If he had any semblance of a moral compass, he’d let the hunters catch MG or at least stop helping him. He would do that for the sake of humanity. He would never burn another body.
But humanity be damned. Kaleb would burn the whole world if he had to. If it meant keeping MG safe.
Kaleb glanced at the match his hand, the flame growing closer and closer to his finger tips. He had done this so many times, and yet he never stopped hesitating.
“You know, it would be a lot easier if you just flipped your switch, too,” MG remarked. It wasn’t the first time MG had suggested it, but Kaleb dismissed the idea each time.
“Careful,” Kaleb warned. “It almost sounds like you care about me.”
And there it was again.
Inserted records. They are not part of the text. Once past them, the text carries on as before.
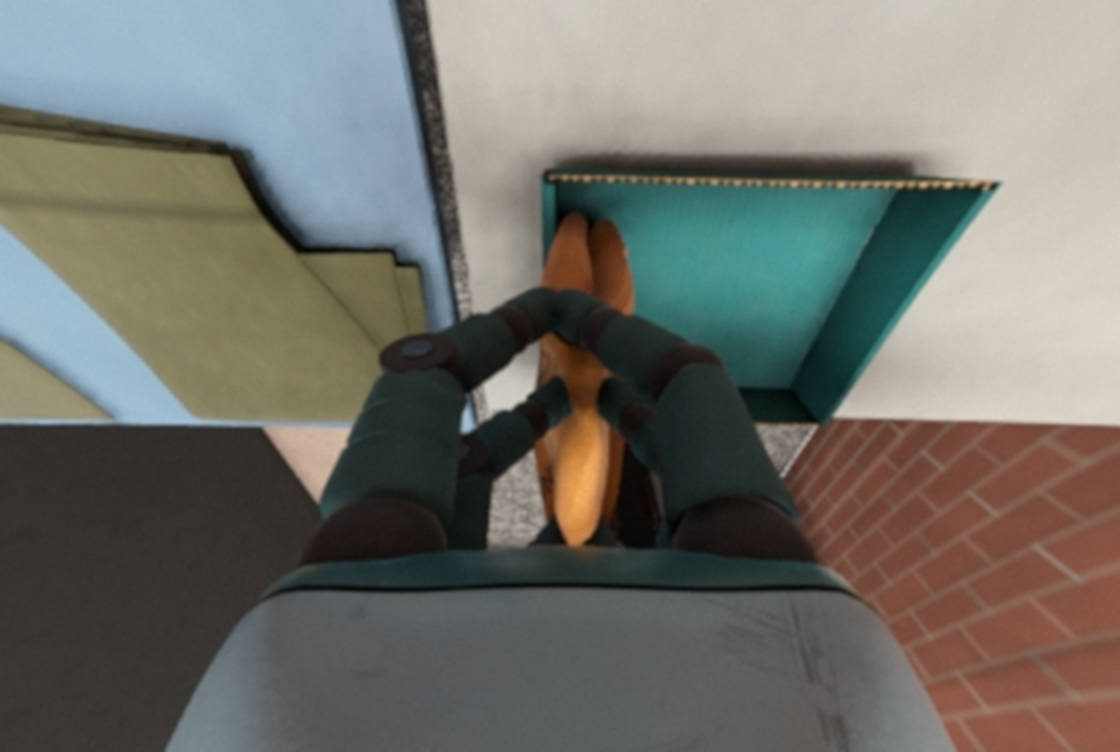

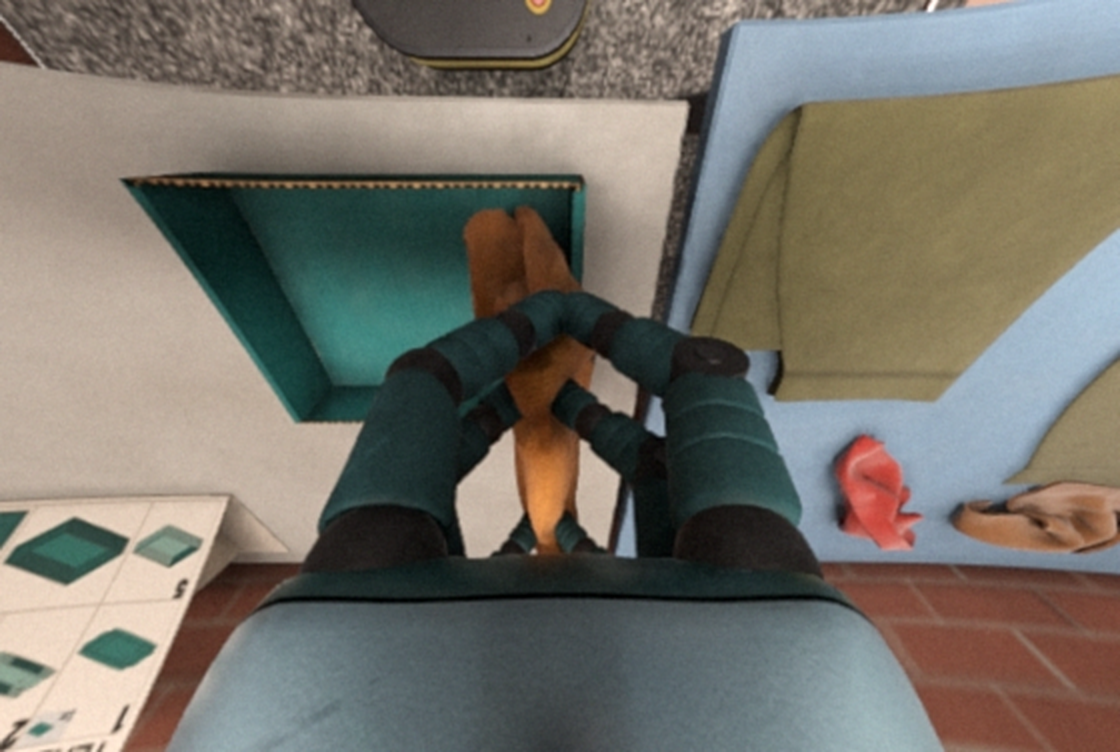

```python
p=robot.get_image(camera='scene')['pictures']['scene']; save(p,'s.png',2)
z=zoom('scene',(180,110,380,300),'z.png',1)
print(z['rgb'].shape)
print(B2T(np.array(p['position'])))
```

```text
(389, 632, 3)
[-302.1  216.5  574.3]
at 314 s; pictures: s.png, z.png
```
That callous laugh that reminded Kaleb just how pathetic he’d become. A small, even sicker part of him wished he had doused them both in gasoline along with the decapitated bodies that littered the floor around them. He wanted to be engulfed in the flames. At least they would still be together.
“We need to keep moving,” MG said.
Kaleb let go of his dark fantasy and dropped the match so they could continue running. They’d do the same tomorrow. He’d do the same for eternity.